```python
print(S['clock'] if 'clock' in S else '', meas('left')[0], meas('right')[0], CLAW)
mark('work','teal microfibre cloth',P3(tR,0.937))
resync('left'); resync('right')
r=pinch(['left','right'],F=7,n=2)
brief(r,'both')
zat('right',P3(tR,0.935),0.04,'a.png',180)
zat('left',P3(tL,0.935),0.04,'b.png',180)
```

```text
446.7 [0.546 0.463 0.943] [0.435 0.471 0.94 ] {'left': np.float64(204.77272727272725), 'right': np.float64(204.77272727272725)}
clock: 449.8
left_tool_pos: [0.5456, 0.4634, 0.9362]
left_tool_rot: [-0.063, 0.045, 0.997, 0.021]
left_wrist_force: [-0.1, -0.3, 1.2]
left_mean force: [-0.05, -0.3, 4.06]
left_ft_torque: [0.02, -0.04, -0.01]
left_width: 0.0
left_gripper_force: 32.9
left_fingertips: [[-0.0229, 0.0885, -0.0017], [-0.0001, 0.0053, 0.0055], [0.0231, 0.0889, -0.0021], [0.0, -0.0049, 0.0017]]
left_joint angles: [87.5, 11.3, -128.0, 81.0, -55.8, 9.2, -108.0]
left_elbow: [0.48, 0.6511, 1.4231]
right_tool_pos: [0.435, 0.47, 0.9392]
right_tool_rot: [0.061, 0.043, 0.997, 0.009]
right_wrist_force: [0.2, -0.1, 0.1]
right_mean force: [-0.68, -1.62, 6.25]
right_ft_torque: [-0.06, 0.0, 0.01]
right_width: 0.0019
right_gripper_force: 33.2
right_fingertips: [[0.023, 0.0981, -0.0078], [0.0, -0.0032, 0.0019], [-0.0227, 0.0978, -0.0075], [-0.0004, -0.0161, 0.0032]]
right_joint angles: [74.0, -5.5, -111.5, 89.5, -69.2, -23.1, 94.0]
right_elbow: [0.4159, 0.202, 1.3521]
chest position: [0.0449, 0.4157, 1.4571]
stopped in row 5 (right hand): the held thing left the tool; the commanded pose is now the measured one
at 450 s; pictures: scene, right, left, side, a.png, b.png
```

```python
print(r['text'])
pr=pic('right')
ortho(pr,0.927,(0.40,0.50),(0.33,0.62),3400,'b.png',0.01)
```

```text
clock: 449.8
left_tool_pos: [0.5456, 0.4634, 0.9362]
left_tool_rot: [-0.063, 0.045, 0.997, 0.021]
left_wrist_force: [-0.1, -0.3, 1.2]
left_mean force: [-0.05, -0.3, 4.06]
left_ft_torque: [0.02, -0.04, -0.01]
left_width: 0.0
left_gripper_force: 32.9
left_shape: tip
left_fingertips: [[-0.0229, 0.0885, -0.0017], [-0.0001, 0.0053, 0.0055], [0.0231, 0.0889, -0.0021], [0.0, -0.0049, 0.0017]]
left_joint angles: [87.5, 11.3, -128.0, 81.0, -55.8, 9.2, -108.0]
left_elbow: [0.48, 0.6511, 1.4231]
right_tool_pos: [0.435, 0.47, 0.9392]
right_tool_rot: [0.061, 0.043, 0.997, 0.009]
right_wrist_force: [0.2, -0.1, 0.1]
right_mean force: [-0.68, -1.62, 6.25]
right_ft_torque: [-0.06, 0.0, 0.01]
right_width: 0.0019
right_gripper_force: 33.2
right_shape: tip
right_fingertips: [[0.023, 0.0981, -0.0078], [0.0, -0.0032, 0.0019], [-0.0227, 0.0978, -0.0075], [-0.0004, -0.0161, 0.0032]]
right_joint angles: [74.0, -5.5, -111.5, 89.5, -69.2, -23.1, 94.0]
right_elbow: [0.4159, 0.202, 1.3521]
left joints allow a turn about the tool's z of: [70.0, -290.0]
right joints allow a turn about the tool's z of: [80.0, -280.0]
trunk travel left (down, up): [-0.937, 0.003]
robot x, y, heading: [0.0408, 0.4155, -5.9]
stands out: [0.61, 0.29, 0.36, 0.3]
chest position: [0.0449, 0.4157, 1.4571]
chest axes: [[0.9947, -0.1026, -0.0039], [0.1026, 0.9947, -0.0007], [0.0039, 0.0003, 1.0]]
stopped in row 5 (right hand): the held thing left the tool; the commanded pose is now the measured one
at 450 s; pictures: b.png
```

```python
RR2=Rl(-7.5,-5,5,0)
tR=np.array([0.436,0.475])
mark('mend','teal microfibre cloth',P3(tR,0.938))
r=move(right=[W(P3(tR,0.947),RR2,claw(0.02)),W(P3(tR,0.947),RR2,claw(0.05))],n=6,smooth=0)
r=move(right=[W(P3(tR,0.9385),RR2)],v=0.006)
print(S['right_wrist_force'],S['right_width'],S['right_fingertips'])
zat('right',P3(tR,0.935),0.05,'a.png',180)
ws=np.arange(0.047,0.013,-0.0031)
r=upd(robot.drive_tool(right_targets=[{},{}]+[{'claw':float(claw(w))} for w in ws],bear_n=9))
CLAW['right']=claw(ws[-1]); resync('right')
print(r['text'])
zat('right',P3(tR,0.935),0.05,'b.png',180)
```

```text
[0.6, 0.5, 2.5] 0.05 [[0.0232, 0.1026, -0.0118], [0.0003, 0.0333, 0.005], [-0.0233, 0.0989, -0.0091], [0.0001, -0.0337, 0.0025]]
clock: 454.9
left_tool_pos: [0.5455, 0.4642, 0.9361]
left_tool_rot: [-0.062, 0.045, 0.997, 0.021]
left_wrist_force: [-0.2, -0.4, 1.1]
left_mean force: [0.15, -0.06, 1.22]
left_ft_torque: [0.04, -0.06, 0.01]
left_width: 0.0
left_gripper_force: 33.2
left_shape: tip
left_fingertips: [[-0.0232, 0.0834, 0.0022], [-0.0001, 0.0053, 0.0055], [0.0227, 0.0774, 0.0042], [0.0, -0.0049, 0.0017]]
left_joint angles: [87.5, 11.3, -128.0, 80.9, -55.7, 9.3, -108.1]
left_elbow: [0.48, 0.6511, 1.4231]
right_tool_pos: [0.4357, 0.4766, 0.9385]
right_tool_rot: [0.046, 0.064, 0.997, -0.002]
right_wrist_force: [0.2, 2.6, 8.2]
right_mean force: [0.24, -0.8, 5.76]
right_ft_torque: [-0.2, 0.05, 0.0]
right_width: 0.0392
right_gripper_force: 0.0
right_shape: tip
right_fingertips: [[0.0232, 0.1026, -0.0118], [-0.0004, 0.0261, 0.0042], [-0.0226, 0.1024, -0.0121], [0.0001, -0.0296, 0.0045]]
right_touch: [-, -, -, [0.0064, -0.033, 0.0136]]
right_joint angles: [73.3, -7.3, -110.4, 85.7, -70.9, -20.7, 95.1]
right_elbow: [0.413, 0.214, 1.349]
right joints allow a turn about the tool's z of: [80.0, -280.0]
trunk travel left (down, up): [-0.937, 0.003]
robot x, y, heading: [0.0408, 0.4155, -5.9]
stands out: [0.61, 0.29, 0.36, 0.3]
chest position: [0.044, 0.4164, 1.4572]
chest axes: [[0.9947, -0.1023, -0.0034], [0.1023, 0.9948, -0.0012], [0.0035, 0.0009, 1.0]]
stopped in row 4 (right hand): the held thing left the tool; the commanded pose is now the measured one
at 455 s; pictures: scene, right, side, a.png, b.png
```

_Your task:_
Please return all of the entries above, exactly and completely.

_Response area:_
```python
print(S['clock'] if 'clock' in S else '', meas('left')[0], meas('right')[0], CLAW)
mark('work','teal microfibre cloth',P3(tR,0.937))
resync('left'); resync('right')
r=pinch(['left','right'],F=7,n=2)
brief(r,'both')
zat('right',P3(tR,0.935),0.04,'a.png',180)
zat('left',P3(tL,0.935),0.04,'b.png',180)
```

```text
446.7 [0.546 0.463 0.943] [0.435 0.471 0.94 ] {'left': np.float64(204.77272727272725), 'right': np.float64(204.77272727272725)}
clock: 449.8
left_tool_pos: [0.5456, 0.4634, 0.9362]
left_tool_rot: [-0.063, 0.045, 0.997, 0.021]
left_wrist_force: [-0.1, -0.3, 1.2]
left_mean force: [-0.05, -0.3, 4.06]
left_ft_torque: [0.02, -0.04, -0.01]
left_width: 0.0
left_gripper_force: 32.9
left_fingertips: [[-0.0229, 0.0885, -0.0017], [-0.0001, 0.0053, 0.0055], [0.0231, 0.0889, -0.0021], [0.0, -0.0049, 0.0017]]
left_joint angles: [87.5, 11.3, -128.0, 81.0, -55.8, 9.2, -108.0]
left_elbow: [0.48, 0.6511, 1.4231]
right_tool_pos: [0.435, 0.47, 0.9392]
right_tool_rot: [0.061, 0.043, 0.997, 0.009]
right_wrist_force: [0.2, -0.1, 0.1]
right_mean force: [-0.68, -1.62, 6.25]
right_ft_torque: [-0.06, 0.0, 0.01]
right_width: 0.0019
right_gripper_force: 33.2
right_fingertips: [[0.023, 0.0981, -0.0078], [0.0, -0.0032, 0.0019], [-0.0227, 0.0978, -0.0075], [-0.0004, -0.0161, 0.0032]]
right_joint angles: [74.0, -5.5, -111.5, 89.5, -69.2, -23.1, 94.0]
right_elbow: [0.4159, 0.202, 1.3521]
chest position: [0.0449, 0.4157, 1.4571]
stopped in row 5 (right hand): the held thing left the tool; the commanded pose is now the measured one
at 450 s; pictures: scene, right, left, side, a.png, b.png
```

```python
print(r['text'])
pr=pic('right')
ortho(pr,0.927,(0.40,0.50),(0.33,0.62),3400,'b.png',0.01)
```

```text
clock: 449.8
left_tool_pos: [0.5456, 0.4634, 0.9362]
left_tool_rot: [-0.063, 0.045, 0.997, 0.021]
left_wrist_force: [-0.1, -0.3, 1.2]
left_mean force: [-0.05, -0.3, 4.06]
left_ft_torque: [0.02, -0.04, -0.01]
left_width: 0.0
left_gripper_force: 32.9
left_shape: tip
left_fingertips: [[-0.0229, 0.0885, -0.0017], [-0.0001, 0.0053, 0.0055], [0.0231, 0.0889, -0.0021], [0.0, -0.0049, 0.0017]]
left_joint angles: [87.5, 11.3, -128.0, 81.0, -55.8, 9.2, -108.0]
left_elbow: [0.48, 0.6511, 1.4231]
right_tool_pos: [0.435, 0.47, 0.9392]
right_tool_rot: [0.061, 0.043, 0.997, 0.009]
right_wrist_force: [0.2, -0.1, 0.1]
right_mean force: [-0.68, -1.62, 6.25]
right_ft_torque: [-0.06, 0.0, 0.01]
right_width: 0.0019
right_gripper_force: 33.2
right_shape: tip
right_fingertips: [[0.023, 0.0981, -0.0078], [0.0, -0.0032, 0.0019], [-0.0227, 0.0978, -0.0075], [-0.0004, -0.0161, 0.0032]]
right_joint angles: [74.0, -5.5, -111.5, 89.5, -69.2, -23.1, 94.0]
right_elbow: [0.4159, 0.202, 1.3521]
left joints allow a turn about the tool's z of: [70.0, -290.0]
right joints allow a turn about the tool's z of: [80.0, -280.0]
trunk travel left (down, up): [-0.937, 0.003]
robot x, y, heading: [0.0408, 0.4155, -5.9]
stands out: [0.61, 0.29, 0.36, 0.3]
chest position: [0.0449, 0.4157, 1.4571]
chest axes: [[0.9947, -0.1026, -0.0039], [0.1026, 0.9947, -0.0007], [0.0039, 0.0003, 1.0]]
stopped in row 5 (right hand): the held thing left the tool; the commanded pose is now the measured one
at 450 s; pictures: b.png
```

```python
RR2=Rl(-7.5,-5,5,0)
tR=np.array([0.436,0.475])
mark('mend','teal microfibre cloth',P3(tR,0.938))
r=move(right=[W(P3(tR,0.947),RR2,claw(0.02)),W(P3(tR,0.947),RR2,claw(0.05))],n=6,smooth=0)
r=move(right=[W(P3(tR,0.9385),RR2)],v=0.006)
print(S['right_wrist_force'],S['right_width'],S['right_fingertips'])
zat('right',P3(tR,0.935),0.05,'a.png',180)
ws=np.arange(0.047,0.013,-0.0031)
r=upd(robot.drive_tool(right_targets=[{},{}]+[{'claw':float(claw(w))} for w in ws],bear_n=9))
CLAW['right']=claw(ws[-1]); resync('right')
print(r['text'])
zat('right',P3(tR,0.935),0.05,'b.png',180)
```

```text
[0.6, 0.5, 2.5] 0.05 [[0.0232, 0.1026, -0.0118], [0.0003, 0.0333, 0.005], [-0.0233, 0.0989, -0.0091], [0.0001, -0.0337, 0.0025]]
clock: 454.9
left_tool_pos: [0.5455, 0.4642, 0.9361]
left_tool_rot: [-0.062, 0.045, 0.997, 0.021]
left_wrist_force: [-0.2, -0.4, 1.1]
left_mean force: [0.15, -0.06, 1.22]
left_ft_torque: [0.04, -0.06, 0.01]
left_width: 0.0
left_gripper_force: 33.2
left_shape: tip
left_fingertips: [[-0.0232, 0.0834, 0.0022], [-0.0001, 0.0053, 0.0055], [0.0227, 0.0774, 0.0042], [0.0, -0.0049, 0.0017]]
left_joint angles: [87.5, 11.3, -128.0, 80.9, -55.7, 9.3, -108.1]
left_elbow: [0.48, 0.6511, 1.4231]
right_tool_pos: [0.4357, 0.4766, 0.9385]
right_tool_rot: [0.046, 0.064, 0.997, -0.002]
right_wrist_force: [0.2, 2.6, 8.2]
right_mean force: [0.24, -0.8, 5.76]
right_ft_torque: [-0.2, 0.05, 0.0]
right_width: 0.0392
right_gripper_force: 0.0
right_shape: tip
right_fingertips: [[0.0232, 0.1026, -0.0118], [-0.0004, 0.0261, 0.0042], [-0.0226, 0.1024, -0.0121], [0.0001, -0.0296, 0.0045]]
right_touch: [-, -, -, [0.0064, -0.033, 0.0136]]
right_joint angles: [73.3, -7.3, -110.4, 85.7, -70.9, -20.7, 95.1]
right_elbow: [0.413, 0.214, 1.349]
right joints allow a turn about the tool's z of: [80.0, -280.0]
trunk travel left (down, up): [-0.937, 0.003]
robot x, y, heading: [0.0408, 0.4155, -5.9]
stands out: [0.61, 0.29, 0.36, 0.3]
chest position: [0.044, 0.4164, 1.4572]
chest axes: [[0.9947, -0.1023, -0.0034], [0.1023, 0.9948, -0.0012], [0.0035, 0.0009, 1.0]]
stopped in row 4 (right hand): the held thing left the tool; the commanded pose is now the measured one
at 455 s; pictures: scene, right, side, a.png, b.png
```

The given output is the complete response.